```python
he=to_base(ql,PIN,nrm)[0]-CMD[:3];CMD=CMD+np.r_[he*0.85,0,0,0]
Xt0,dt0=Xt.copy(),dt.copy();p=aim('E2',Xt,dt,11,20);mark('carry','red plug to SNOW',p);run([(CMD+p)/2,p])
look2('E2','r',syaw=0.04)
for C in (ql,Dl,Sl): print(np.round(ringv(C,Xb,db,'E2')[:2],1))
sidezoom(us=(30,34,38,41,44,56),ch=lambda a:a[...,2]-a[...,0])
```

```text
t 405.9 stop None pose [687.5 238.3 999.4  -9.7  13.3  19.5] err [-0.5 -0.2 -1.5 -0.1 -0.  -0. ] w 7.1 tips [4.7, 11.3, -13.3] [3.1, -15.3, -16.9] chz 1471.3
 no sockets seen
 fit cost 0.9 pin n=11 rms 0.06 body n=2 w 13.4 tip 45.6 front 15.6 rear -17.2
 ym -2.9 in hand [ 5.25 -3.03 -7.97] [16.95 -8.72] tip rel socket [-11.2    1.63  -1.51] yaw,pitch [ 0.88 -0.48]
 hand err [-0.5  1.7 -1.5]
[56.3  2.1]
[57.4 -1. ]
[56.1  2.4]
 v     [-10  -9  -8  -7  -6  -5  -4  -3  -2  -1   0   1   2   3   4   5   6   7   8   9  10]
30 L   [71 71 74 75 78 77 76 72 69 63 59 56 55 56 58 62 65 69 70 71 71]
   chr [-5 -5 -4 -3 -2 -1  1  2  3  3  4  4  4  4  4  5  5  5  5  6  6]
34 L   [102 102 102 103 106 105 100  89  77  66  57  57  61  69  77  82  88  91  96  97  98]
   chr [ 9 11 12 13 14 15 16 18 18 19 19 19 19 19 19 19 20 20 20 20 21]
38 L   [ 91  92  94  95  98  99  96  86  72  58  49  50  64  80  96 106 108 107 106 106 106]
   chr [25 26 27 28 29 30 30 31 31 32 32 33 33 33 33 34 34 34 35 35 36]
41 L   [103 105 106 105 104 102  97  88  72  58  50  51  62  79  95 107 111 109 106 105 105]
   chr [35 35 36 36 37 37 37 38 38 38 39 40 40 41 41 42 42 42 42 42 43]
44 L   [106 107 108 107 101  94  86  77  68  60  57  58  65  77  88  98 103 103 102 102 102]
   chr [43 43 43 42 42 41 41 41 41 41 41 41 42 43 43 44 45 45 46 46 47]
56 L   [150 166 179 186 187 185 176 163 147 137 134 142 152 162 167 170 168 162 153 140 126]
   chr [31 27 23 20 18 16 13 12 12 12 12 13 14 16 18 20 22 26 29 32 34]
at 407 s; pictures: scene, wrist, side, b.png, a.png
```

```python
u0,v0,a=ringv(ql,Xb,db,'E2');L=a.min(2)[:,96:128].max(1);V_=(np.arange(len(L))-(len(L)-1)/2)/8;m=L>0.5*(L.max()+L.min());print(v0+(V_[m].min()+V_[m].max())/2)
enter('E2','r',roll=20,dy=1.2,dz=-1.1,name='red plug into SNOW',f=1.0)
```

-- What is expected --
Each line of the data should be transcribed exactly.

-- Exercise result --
```python
he=to_base(ql,PIN,nrm)[0]-CMD[:3];CMD=CMD+np.r_[he*0.85,0,0,0]
Xt0,dt0=Xt.copy(),dt.copy();p=aim('E2',Xt,dt,11,20);mark('carry','red plug to SNOW',p);run([(CMD+p)/2,p])
look2('E2','r',syaw=0.04)
for C in (ql,Dl,Sl): print(np.round(ringv(C,Xb,db,'E2')[:2],1))
sidezoom(us=(30,34,38,41,44,56),ch=lambda a:a[...,2]-a[...,0])
```

```text
t 405.9 stop None pose [687.5 238.3 999.4  -9.7  13.3  19.5] err [-0.5 -0.2 -1.5 -0.1 -0.  -0. ] w 7.1 tips [4.7, 11.3, -13.3] [3.1, -15.3, -16.9] chz 1471.3
 no sockets seen
 fit cost 0.9 pin n=11 rms 0.06 body n=2 w 13.4 tip 45.6 front 15.6 rear -17.2
 ym -2.9 in hand [ 5.25 -3.03 -7.97] [16.95 -8.72] tip rel socket [-11.2    1.63  -1.51] yaw,pitch [ 0.88 -0.48]
 hand err [-0.5  1.7 -1.5]
[56.3  2.1]
[57.4 -1. ]
[56.1  2.4]
 v     [-10  -9  -8  -7  -6  -5  -4  -3  -2  -1   0   1   2   3   4   5   6   7   8   9  10]
30 L   [71 71 74 75 78 77 76 72 69 63 59 56 55 56 58 62 65 69 70 71 71]
   chr [-5 -5 -4 -3 -2 -1  1  2  3  3  4  4  4  4  4  5  5  5  5  6  6]
34 L   [102 102 102 103 106 105 100  89  77  66  57  57  61  69  77  82  88  91  96  97  98]
   chr [ 9 11 12 13 14 15 16 18 18 19 19 19 19 19 19 19 20 20 20 20 21]
38 L   [ 91  92  94  95  98  99  96  86  72  58  49  50  64  80  96 106 108 107 106 106 106]
   chr [25 26 27 28 29 30 30 31 31 32 32 33 33 33 33 34 34 34 35 35 36]
41 L   [103 105 106 105 104 102  97  88  72  58  50  51  62  79  95 107 111 109 106 105 105]
   chr [35 35 36 36 37 37 37 38 38 38 39 40 40 41 41 42 42 42 42 42 43]
44 L   [106 107 108 107 101  94  86  77  68  60  57  58  65  77  88  98 103 103 102 102 102]
   chr [43 43 43 42 42 41 41 41 41 41 41 41 42 43 43 44 45 45 46 46 47]
56 L   [150 166 179 186 187 185 176 163 147 137 134 142 152 162 167 170 168 162 153 140 126]
   chr [31 27 23 20 18 16 13 12 12 12 12 13 14 16 18 20 22 26 29 32 34]
at 407 s; pictures: scene, wrist, side, b.png, a.png
```

```python
u0,v0,a=ringv(ql,Xb,db,'E2');L=a.min(2)[:,96:128].max(1);V_=(np.arange(len(L))-(len(L)-1)/2)/8;m=L>0.5*(L.max()+L.min());print(v0+(V_[m].min()+V_[m].max())/2)
enter('E2','r',roll=20,dy=1.2,dz=-1.1,name='red plug into SNOW',f=1.0)
```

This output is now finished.